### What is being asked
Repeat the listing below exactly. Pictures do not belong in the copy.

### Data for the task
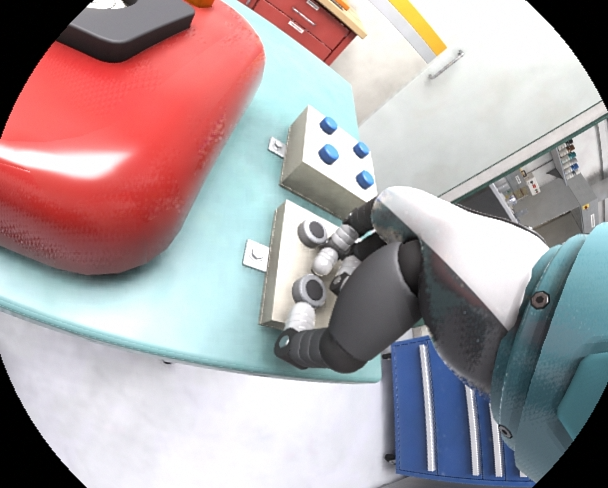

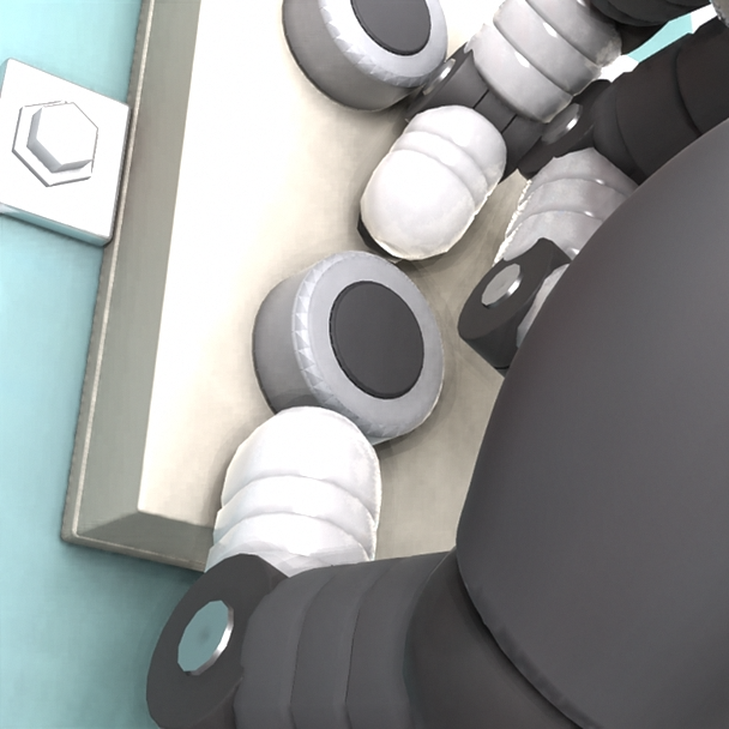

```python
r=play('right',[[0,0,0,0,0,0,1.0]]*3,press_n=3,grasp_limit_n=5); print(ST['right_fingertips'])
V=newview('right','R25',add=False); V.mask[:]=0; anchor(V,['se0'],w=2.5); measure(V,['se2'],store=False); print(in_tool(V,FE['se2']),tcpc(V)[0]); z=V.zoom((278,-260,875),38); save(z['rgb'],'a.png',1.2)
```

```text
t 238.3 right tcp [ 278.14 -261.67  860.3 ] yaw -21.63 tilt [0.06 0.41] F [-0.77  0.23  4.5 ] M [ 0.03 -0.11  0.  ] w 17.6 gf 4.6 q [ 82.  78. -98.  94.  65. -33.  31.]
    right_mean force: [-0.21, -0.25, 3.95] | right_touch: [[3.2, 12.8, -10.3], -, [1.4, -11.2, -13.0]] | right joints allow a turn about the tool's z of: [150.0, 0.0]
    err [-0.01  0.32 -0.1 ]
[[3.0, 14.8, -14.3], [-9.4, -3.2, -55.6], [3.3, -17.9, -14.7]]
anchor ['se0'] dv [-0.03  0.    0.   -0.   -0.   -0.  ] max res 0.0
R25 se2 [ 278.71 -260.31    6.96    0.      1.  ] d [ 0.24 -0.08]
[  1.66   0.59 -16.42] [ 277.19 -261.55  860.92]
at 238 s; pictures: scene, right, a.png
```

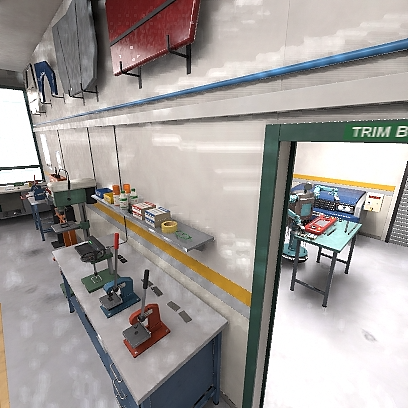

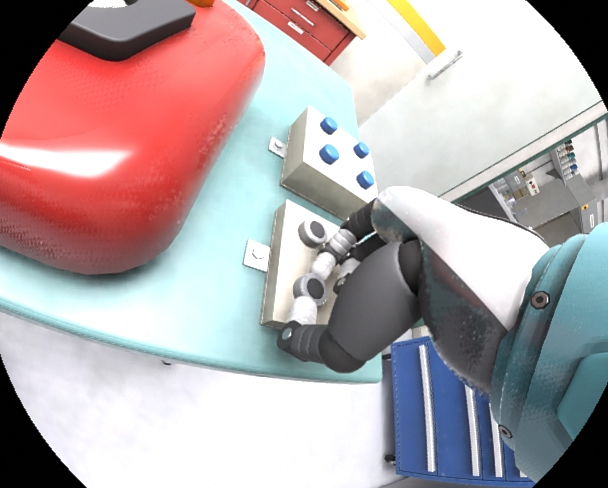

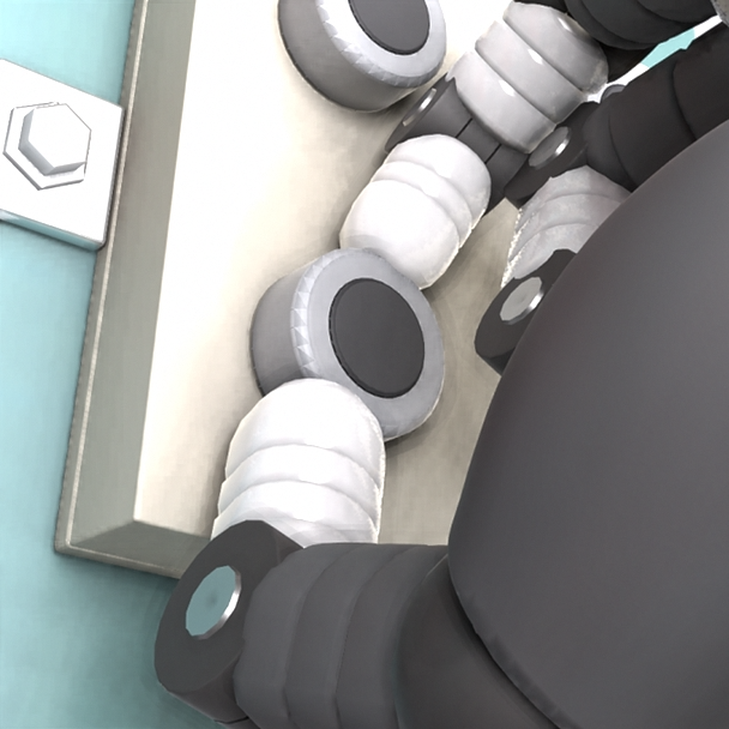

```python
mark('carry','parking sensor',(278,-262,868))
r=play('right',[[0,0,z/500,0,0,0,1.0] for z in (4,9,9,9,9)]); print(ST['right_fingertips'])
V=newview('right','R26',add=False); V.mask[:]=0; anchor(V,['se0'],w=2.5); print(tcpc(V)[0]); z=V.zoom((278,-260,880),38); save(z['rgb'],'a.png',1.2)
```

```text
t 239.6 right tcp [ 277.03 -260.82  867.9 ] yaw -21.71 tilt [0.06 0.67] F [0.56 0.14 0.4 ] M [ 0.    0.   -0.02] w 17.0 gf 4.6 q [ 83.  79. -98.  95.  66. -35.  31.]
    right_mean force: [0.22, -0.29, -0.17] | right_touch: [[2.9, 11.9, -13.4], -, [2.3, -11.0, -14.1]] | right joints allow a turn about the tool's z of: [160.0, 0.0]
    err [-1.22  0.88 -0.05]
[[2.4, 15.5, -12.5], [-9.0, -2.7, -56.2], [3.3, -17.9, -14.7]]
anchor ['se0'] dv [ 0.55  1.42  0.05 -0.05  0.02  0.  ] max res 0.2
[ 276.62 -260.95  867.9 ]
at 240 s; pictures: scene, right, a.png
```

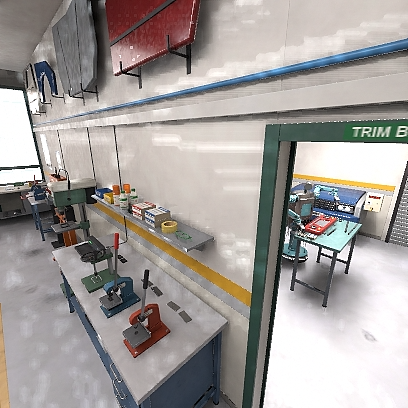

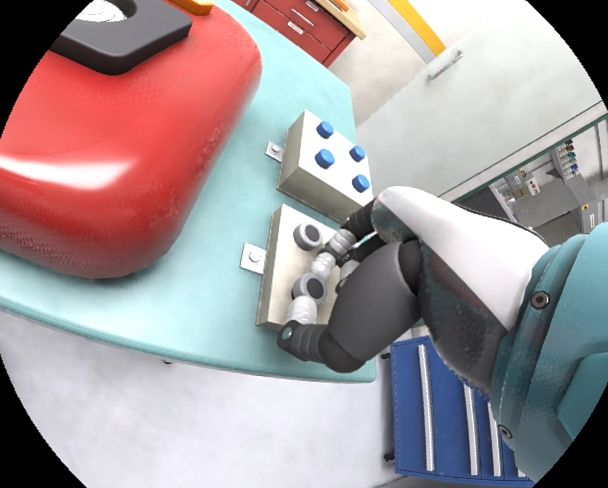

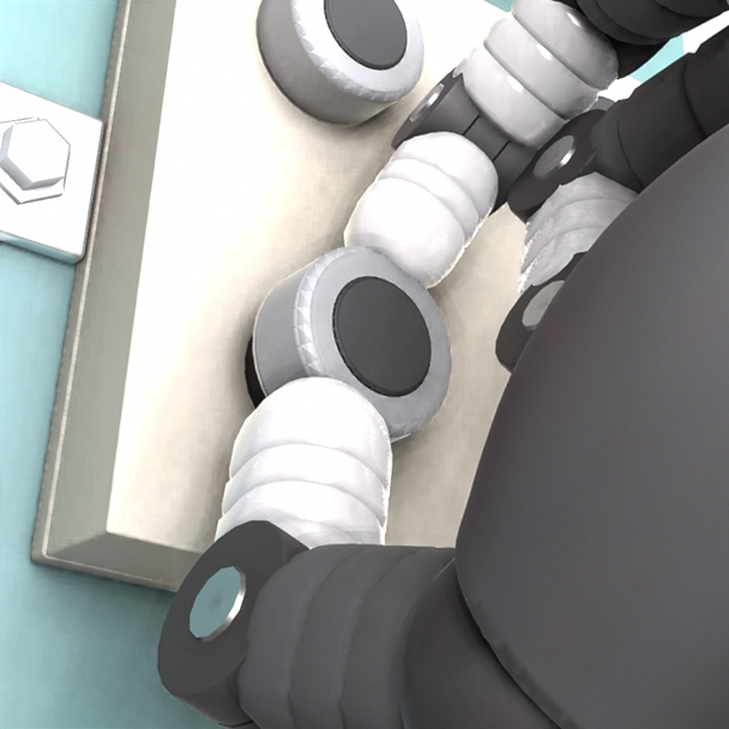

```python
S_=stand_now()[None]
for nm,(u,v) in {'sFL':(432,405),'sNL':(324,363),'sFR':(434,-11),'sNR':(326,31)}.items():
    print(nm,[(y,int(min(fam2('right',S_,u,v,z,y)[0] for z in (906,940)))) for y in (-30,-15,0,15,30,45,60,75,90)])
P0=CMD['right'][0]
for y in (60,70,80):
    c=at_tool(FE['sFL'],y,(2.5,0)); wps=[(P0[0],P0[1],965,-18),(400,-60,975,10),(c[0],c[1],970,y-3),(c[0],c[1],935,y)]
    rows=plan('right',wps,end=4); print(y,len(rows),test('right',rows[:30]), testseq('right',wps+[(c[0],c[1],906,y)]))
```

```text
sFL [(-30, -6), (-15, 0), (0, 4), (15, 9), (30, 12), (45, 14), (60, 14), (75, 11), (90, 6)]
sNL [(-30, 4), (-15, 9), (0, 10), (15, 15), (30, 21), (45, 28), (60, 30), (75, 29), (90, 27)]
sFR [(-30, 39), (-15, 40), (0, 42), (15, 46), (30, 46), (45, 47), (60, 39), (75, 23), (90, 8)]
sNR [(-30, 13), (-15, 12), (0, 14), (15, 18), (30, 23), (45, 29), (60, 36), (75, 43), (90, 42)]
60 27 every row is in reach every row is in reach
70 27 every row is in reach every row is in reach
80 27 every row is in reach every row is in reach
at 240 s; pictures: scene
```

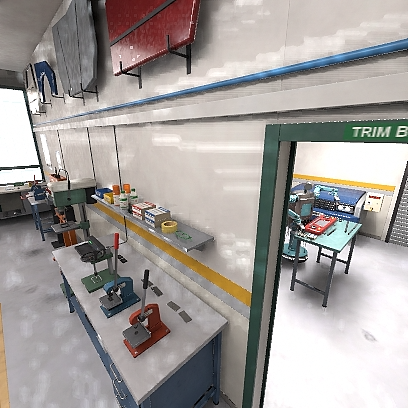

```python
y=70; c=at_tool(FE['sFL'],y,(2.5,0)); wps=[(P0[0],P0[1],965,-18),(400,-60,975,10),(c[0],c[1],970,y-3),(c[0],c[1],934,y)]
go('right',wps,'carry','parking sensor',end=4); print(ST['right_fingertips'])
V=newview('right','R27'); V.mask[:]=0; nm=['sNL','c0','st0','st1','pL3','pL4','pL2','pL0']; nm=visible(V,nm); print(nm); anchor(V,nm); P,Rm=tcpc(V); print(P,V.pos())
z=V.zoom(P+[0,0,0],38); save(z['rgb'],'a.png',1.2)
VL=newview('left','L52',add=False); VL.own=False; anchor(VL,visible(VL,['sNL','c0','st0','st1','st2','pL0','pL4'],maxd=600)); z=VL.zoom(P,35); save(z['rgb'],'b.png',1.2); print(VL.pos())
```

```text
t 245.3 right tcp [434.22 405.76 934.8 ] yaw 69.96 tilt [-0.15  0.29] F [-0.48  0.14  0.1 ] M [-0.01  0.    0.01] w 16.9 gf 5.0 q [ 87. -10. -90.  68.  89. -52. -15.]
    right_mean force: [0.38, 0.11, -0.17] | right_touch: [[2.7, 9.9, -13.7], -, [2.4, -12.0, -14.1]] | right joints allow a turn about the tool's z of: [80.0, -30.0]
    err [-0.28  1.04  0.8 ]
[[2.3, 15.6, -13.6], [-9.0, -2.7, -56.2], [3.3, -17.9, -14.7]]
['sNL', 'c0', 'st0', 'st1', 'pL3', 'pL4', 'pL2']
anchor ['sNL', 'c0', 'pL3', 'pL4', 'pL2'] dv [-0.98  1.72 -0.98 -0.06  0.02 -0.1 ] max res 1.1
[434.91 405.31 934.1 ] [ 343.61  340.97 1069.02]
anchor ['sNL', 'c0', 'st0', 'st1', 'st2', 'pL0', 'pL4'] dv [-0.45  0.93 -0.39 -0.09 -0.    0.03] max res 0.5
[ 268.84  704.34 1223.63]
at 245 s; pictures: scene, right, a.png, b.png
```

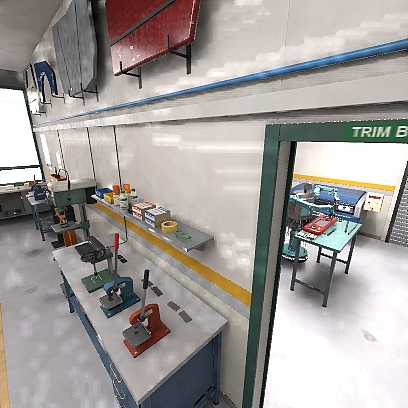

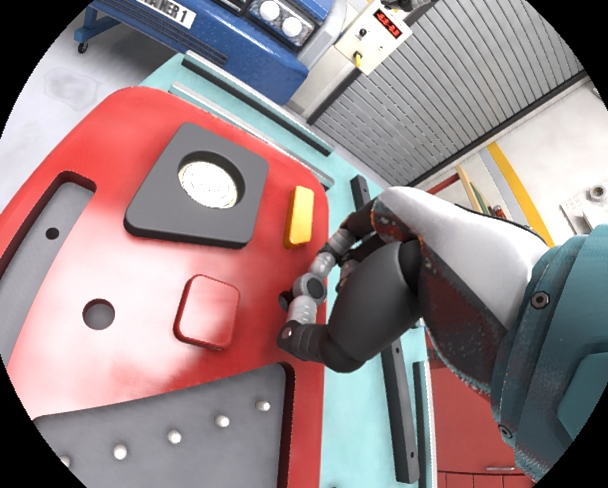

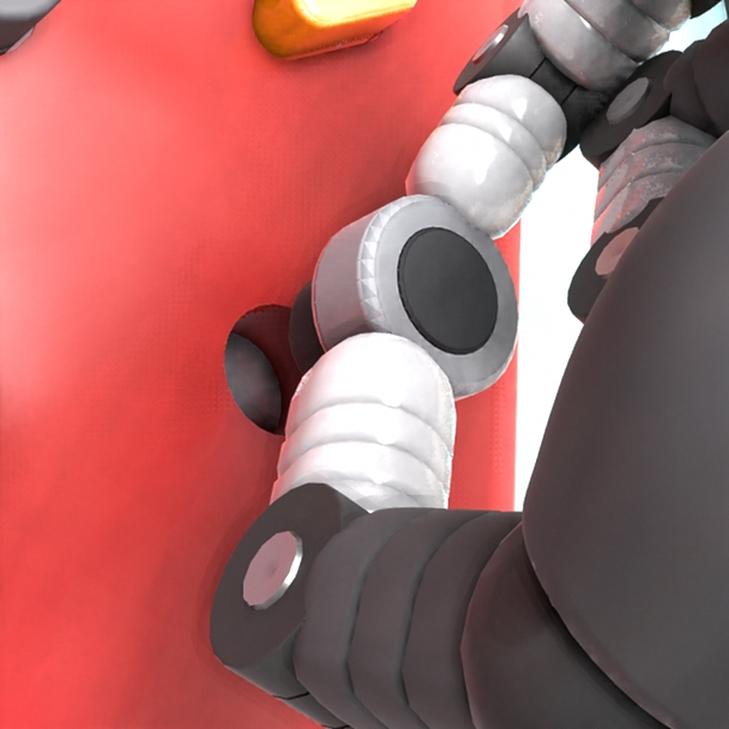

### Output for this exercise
```python
r=play('right',[[0,0,0,0,0,0,1.0]]*3,press_n=3,grasp_limit_n=5); print(ST['right_fingertips'])
V=newview('right','R25',add=False); V.mask[:]=0; anchor(V,['se0'],w=2.5); measure(V,['se2'],store=False); print(in_tool(V,FE['se2']),tcpc(V)[0]); z=V.zoom((278,-260,875),38); save(z['rgb'],'a.png',1.2)
```

```text
t 238.3 right tcp [ 278.14 -261.67  860.3 ] yaw -21.63 tilt [0.06 0.41] F [-0.77  0.23  4.5 ] M [ 0.03 -0.11  0.  ] w 17.6 gf 4.6 q [ 82.  78. -98.  94.  65. -33.  31.]
    right_mean force: [-0.21, -0.25, 3.95] | right_touch: [[3.2, 12.8, -10.3], -, [1.4, -11.2, -13.0]] | right joints allow a turn about the tool's z of: [150.0, 0.0]
    err [-0.01  0.32 -0.1 ]
[[3.0, 14.8, -14.3], [-9.4, -3.2, -55.6], [3.3, -17.9, -14.7]]
anchor ['se0'] dv [-0.03  0.    0.   -0.   -0.   -0.  ] max res 0.0
R25 se2 [ 278.71 -260.31    6.96    0.      1.  ] d [ 0.24 -0.08]
[  1.66   0.59 -16.42] [ 277.19 -261.55  860.92]
at 238 s; pictures: scene, right, a.png
```




```python
mark('carry','parking sensor',(278,-262,868))
r=play('right',[[0,0,z/500,0,0,0,1.0] for z in (4,9,9,9,9)]); print(ST['right_fingertips'])
V=newview('right','R26',add=False); V.mask[:]=0; anchor(V,['se0'],w=2.5); print(tcpc(V)[0]); z=V.zoom((278,-260,880),38); save(z['rgb'],'a.png',1.2)
```

```text
t 239.6 right tcp [ 277.03 -260.82  867.9 ] yaw -21.71 tilt [0.06 0.67] F [0.56 0.14 0.4 ] M [ 0.    0.   -0.02] w 17.0 gf 4.6 q [ 83.  79. -98.  95.  66. -35.  31.]
    right_mean force: [0.22, -0.29, -0.17] | right_touch: [[2.9, 11.9, -13.4], -, [2.3, -11.0, -14.1]] | right joints allow a turn about the tool's z of: [160.0, 0.0]
    err [-1.22  0.88 -0.05]
[[2.4, 15.5, -12.5], [-9.0, -2.7, -56.2], [3.3, -17.9, -14.7]]
anchor ['se0'] dv [ 0.55  1.42  0.05 -0.05  0.02  0.  ] max res 0.2
[ 276.62 -260.95  867.9 ]
at 240 s; pictures: scene, right, a.png
```




```python
S_=stand_now()[None]
for nm,(u,v) in {'sFL':(432,405),'sNL':(324,363),'sFR':(434,-11),'sNR':(326,31)}.items():
    print(nm,[(y,int(min(fam2('right',S_,u,v,z,y)[0] for z in (906,940)))) for y in (-30,-15,0,15,30,45,60,75,90)])
P0=CMD['right'][0]
for y in (60,70,80):
    c=at_tool(FE['sFL'],y,(2.5,0)); wps=[(P0[0],P0[1],965,-18),(400,-60,975,10),(c[0],c[1],970,y-3),(c[0],c[1],935,y)]
    rows=plan('right',wps,end=4); print(y,len(rows),test('right',rows[:30]), testseq('right',wps+[(c[0],c[1],906,y)]))
```

```text
sFL [(-30, -6), (-15, 0), (0, 4), (15, 9), (30, 12), (45, 14), (60, 14), (75, 11), (90, 6)]
sNL [(-30, 4), (-15, 9), (0, 10), (15, 15), (30, 21), (45, 28), (60, 30), (75, 29), (90, 27)]
sFR [(-30, 39), (-15, 40), (0, 42), (15, 46), (30, 46), (45, 47), (60, 39), (75, 23), (90, 8)]
sNR [(-30, 13), (-15, 12), (0, 14), (15, 18), (30, 23), (45, 29), (60, 36), (75, 43), (90, 42)]
60 27 every row is in reach every row is in reach
70 27 every row is in reach every row is in reach
80 27 every row is in reach every row is in reach
at 240 s; pictures: scene
```


```python
y=70; c=at_tool(FE['sFL'],y,(2.5,0)); wps=[(P0[0],P0[1],965,-18),(400,-60,975,10),(c[0],c[1],970,y-3),(c[0],c[1],934,y)]
go('right',wps,'carry','parking sensor',end=4); print(ST['right_fingertips'])
V=newview('right','R27'); V.mask[:]=0; nm=['sNL','c0','st0','st1','pL3','pL4','pL2','pL0']; nm=visible(V,nm); print(nm); anchor(V,nm); P,Rm=tcpc(V); print(P,V.pos())
z=V.zoom(P+[0,0,0],38); save(z['rgb'],'a.png',1.2)
VL=newview('left','L52',add=False); VL.own=False; anchor(VL,visible(VL,['sNL','c0','st0','st1','st2','pL0','pL4'],maxd=600)); z=VL.zoom(P,35); save(z['rgb'],'b.png',1.2); print(VL.pos())
```

```text
t 245.3 right tcp [434.22 405.76 934.8 ] yaw 69.96 tilt [-0.15  0.29] F [-0.48  0.14  0.1 ] M [-0.01  0.    0.01] w 16.9 gf 5.0 q [ 87. -10. -90.  68.  89. -52. -15.]
    right_mean force: [0.38, 0.11, -0.17] | right_touch: [[2.7, 9.9, -13.7], -, [2.4, -12.0, -14.1]] | right joints allow a turn about the tool's z of: [80.0, -30.0]
    err [-0.28  1.04  0.8 ]
[[2.3, 15.6, -13.6], [-9.0, -2.7, -56.2], [3.3, -17.9, -14.7]]
['sNL', 'c0', 'st0', 'st1', 'pL3', 'pL4', 'pL2']
anchor ['sNL', 'c0', 'pL3', 'pL4', 'pL2'] dv [-0.98  1.72 -0.98 -0.06  0.02 -0.1 ] max res 1.1
[434.91 405.31 934.1 ] [ 343.61  340.97 1069.02]
anchor ['sNL', 'c0', 'st0', 'st1', 'st2', 'pL0', 'pL4'] dv [-0.45  0.93 -0.39 -0.09 -0.    0.03] max res 0.5
[ 268.84  704.34 1223.63]
at 245 s; pictures: scene, right, a.png, b.png
```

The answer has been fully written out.